= Leslie Pedley =

Australian botanist (1930–2018)

Leslie Pedley (19 May 1930 – 27 November 2018) was an Australian botanist who specialised in the genus Acacia. He is notable for bringing into use the generic name Racosperma, creating a split in the genus, which required some 900 Australian species to be renamed, because the type species of Acacia, Acacia nilotica, now Vachellia nilotica, had a different lineage from the Australian wattles. However, the International Botanical Congress (IBC), held in Melbourne in 2011, ratified its earlier decision to retain the name Acacia for the Australian species, but to rename the African species.

See also: Acacia and Vachellia nilotica regarding the dispute, and APNI for a brief history of the name, Racosperma.
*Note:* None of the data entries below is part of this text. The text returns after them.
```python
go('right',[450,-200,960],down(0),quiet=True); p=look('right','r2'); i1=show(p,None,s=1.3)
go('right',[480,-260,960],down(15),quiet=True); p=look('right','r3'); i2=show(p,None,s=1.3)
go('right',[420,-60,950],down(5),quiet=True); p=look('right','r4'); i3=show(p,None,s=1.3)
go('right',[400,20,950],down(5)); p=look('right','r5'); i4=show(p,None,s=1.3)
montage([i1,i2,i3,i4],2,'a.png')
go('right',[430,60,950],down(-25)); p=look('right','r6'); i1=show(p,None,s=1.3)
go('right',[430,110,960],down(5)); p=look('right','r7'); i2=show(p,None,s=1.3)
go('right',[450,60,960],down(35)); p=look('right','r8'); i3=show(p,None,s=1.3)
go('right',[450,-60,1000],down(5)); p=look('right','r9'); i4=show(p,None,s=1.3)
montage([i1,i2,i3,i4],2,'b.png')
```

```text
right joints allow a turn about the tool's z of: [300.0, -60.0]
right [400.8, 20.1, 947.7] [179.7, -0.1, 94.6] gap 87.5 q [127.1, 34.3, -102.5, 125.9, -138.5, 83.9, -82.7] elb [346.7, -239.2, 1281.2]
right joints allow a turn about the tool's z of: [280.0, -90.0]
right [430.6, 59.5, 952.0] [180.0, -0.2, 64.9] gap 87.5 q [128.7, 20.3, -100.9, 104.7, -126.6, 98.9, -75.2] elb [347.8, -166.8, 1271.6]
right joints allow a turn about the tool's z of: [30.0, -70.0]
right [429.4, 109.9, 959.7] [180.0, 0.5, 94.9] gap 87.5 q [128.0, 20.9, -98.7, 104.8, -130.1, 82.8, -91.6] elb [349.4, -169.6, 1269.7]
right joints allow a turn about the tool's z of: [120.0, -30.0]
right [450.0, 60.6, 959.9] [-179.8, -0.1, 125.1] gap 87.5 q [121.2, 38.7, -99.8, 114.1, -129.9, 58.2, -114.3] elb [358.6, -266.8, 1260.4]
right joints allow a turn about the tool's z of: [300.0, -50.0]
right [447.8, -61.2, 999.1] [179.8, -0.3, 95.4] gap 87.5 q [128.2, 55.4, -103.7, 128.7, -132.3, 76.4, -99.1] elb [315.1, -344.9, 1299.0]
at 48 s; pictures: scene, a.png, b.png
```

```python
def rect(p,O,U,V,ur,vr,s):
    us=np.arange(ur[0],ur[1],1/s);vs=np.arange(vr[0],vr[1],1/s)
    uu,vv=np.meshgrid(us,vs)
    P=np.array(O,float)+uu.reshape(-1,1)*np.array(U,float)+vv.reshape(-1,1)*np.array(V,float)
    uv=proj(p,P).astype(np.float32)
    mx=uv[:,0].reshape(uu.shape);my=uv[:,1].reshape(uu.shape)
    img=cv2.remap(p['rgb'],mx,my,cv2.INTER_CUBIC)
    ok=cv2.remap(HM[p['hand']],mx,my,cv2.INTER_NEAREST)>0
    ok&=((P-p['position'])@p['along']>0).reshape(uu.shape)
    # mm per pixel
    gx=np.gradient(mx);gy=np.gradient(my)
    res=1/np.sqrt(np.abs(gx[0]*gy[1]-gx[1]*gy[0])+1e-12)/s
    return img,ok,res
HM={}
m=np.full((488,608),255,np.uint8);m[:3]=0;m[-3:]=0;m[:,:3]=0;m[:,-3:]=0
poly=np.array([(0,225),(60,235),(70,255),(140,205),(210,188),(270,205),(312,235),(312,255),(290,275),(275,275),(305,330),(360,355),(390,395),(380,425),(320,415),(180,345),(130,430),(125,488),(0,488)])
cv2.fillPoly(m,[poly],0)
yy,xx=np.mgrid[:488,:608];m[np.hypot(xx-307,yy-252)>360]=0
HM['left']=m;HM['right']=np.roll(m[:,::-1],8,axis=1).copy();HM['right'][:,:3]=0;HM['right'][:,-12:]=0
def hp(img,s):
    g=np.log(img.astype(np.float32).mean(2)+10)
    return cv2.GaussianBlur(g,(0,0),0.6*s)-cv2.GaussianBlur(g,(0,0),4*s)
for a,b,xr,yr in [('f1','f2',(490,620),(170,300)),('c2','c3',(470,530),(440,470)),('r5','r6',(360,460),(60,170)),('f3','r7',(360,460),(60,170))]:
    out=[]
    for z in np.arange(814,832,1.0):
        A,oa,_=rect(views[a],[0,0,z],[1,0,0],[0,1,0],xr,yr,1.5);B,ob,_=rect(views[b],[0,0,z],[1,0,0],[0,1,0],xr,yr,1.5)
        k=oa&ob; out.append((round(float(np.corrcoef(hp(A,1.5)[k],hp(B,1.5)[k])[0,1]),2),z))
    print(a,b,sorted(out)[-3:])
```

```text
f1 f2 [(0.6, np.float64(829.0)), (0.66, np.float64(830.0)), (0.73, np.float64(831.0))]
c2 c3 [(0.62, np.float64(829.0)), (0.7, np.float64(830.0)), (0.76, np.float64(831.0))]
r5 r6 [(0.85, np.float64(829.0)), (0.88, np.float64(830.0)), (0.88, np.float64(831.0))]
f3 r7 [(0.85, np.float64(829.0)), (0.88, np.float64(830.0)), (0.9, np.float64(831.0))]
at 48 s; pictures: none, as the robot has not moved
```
In 2018, Japanese botanists Hiroyoshi Ohashi and Kazuaki K. Ohashi published Pedleya H.Ohashi & K.Ohashi (in the Fabaceae family) from New South Wales, the name "honors Mr. Les (Leslie) Pedley of Queensland Herbarium, Brisbane Botanic Gardens Mt Coot-tha, who revised Desmodieae of Sri Lanka and Australia".

The standard author abbreviation Pedley is used to indicate this person as the author when citing a botanical name.